Dos Cuscos, da Paciência e da Alma que se Guarda na Panela
Dos Cuscos, da Paciência e da Alma que se Guarda na Panela
Hoje, ao almoço, fi-lo… Cozinhei cuscos cá em casa.
Não tenho panela de ferro, nem lume aceso no borralho, nem o cheiro do fumo a dançar pelas paredes da cozinha. Mas trago comigo os saberes antigos, herdados sem alarde, de mãos caladas que me ensinaram mais do que palavras.
Fi-los há quinze dias atrás, com as minhas próprias mãos, em quietude quase sagrada. Amassei, rolei, rezei em silêncio. Sequei-os ao sol, como manda a tradição, estendidos em panos brancos no adro da varanda, recebendo o calor e o tempo com humildade.

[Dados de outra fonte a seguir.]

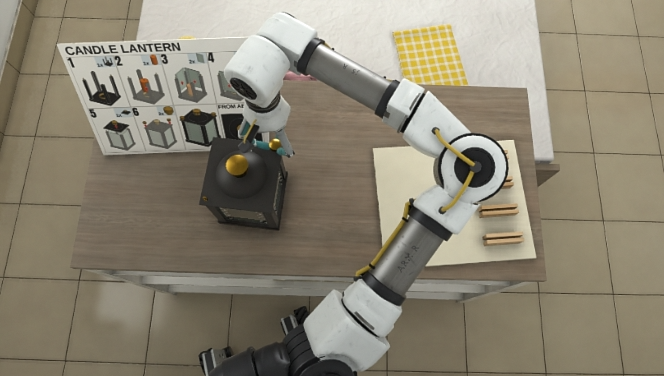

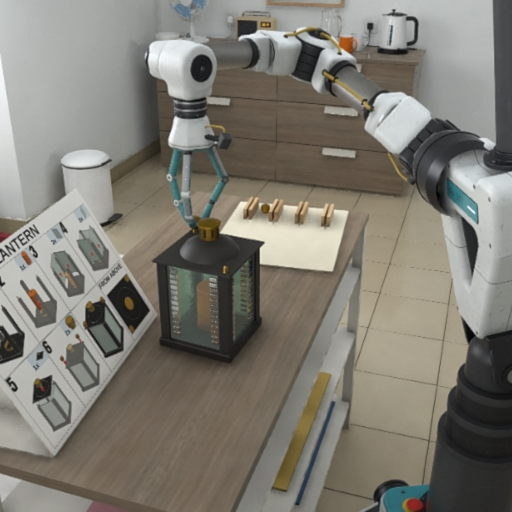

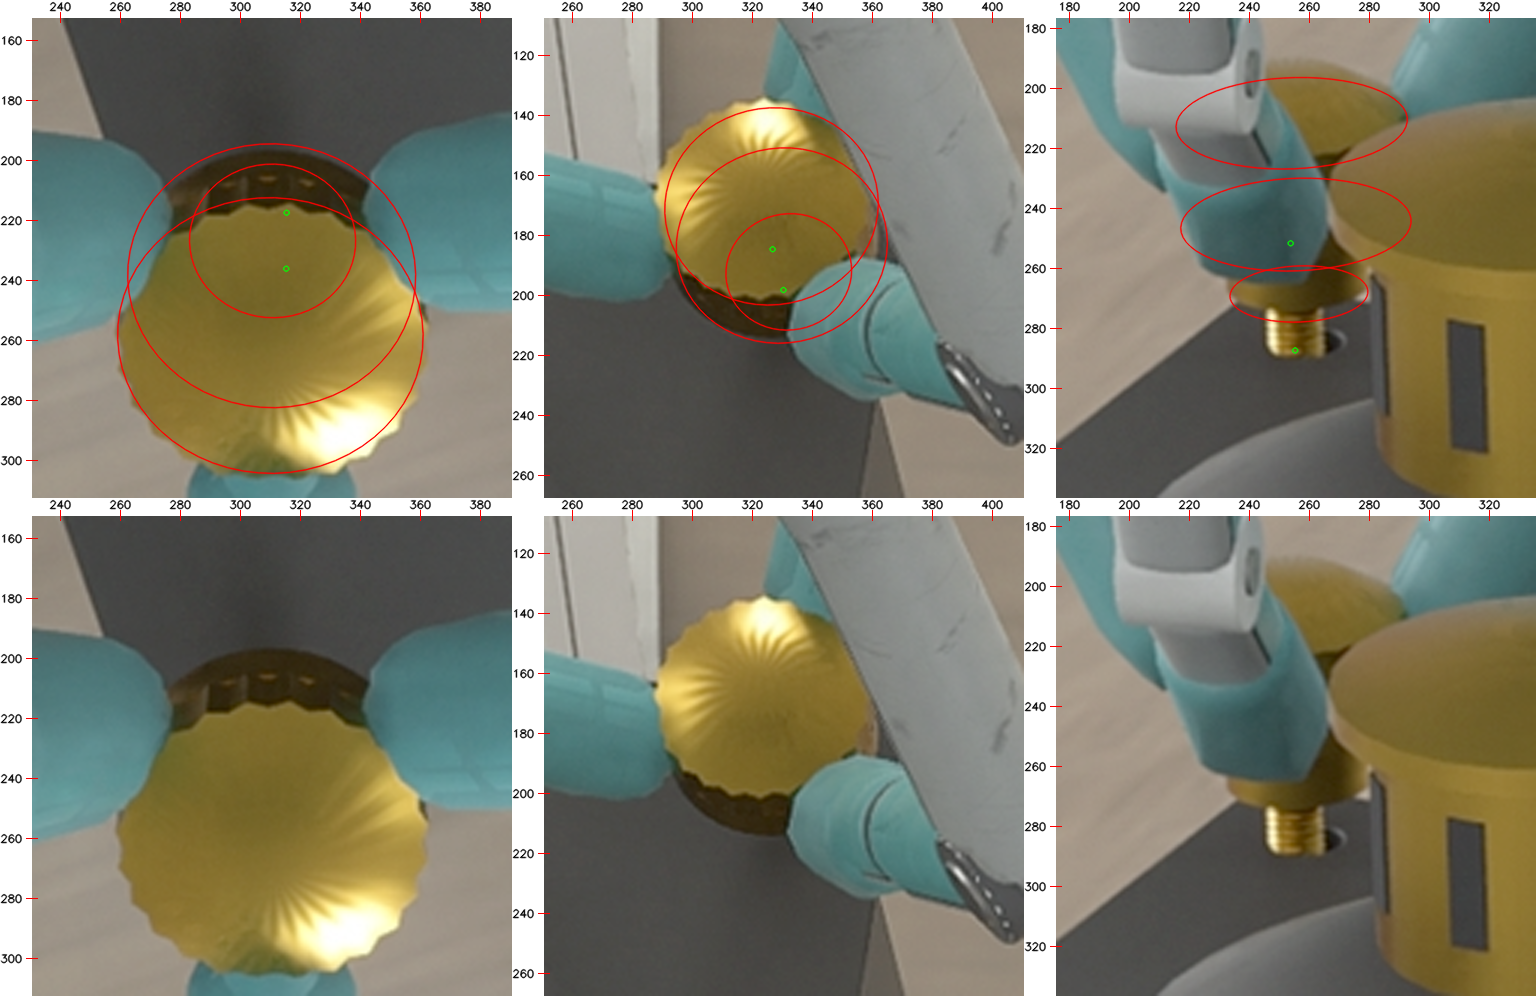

Hoje, numa panela modesta, dei-lhes vida. Água (três vezes o volume dos cuscos, mais coisa menos coisa...), um caldo esquecido no frigorífico – de galinha e legumes – meia cebola picada com vagar, uma linguiça cortada aos cubos e um punhado de coentros, porque adoro o seu aroma verde que me lembra a infância. Acrescentei um toque de pimento, vermelho e vibrante, como a alegria que se sente quando a família se junta à mesa. E deixei tudo cozinhar... em lume brando.
Porque os cuscos, como as boas conversas e os grandes amores, não suportam pressa.
Enquanto os grãos inchavam, macios e respeitosos, pensei nas mulheres que antes de mim fizeram este prato – nos serões de Vinhais, onde as mãos sábias moldavam os cuscos com farinha de trigo barbela, água e sal. Era um trabalho de paciência, de comunhão. Rolavam-nos em alguidar de barro, com movimentos circulares e canto baixo, quase oração. Depois, vinham os dias de sol, em que se espalhavam os grãos sobre os panos para secar ao ar livre, vigiados por olhares atentos e por gatos vadios que não ousavam mexer.
Era ali, sob o céu de Trás-os-Montes, que os cuscos ganhavam corpo e alma.
Dizem os entendidos, e os estudiosos do saber popular — que os cuscos transmontanos vieram do tempo dos mouros. E eu acredito. Porque este prato tem o peso da história, da poeira das estradas, das trocas de mão em mão. Não é cousa de moda, é cousa de raiz.
Hoje, fiz os meus à minha maneira. Sem grande ciência, mas com tudo o que me foi deixado por legado. Guardei religiosamente cada passo, como quem vela um segredo antigo.
A receita partilho-a convosco, simples e honesta:
- 1 caneca de cuscos secos (de preferência dos que se compram à grande fazedeira de Vinhais);
- 3 canecas de caldo aromático;
- meia cebola picada;
- 1 linguiça às rodelas ou aos cubos;
- um cibo de azeite;
- coentros frescos;
- e um toque de pimento vermelho.
Tudo em lume baixo. O refogado ganha vida...E depois, é só esperar. Ter paciência. Sentir o cheiro a subir da panela. E preparar a mesa com amor.
Porque os cuscos não se comem só com a boca – comem-se com a memória, com a saudade e com a certeza de que, à volta da panela, ainda se cozinha o que somos.
E porque o gosto pela escrita me corre nas veias, gosto tanto de guardar memórias de dias bonitos.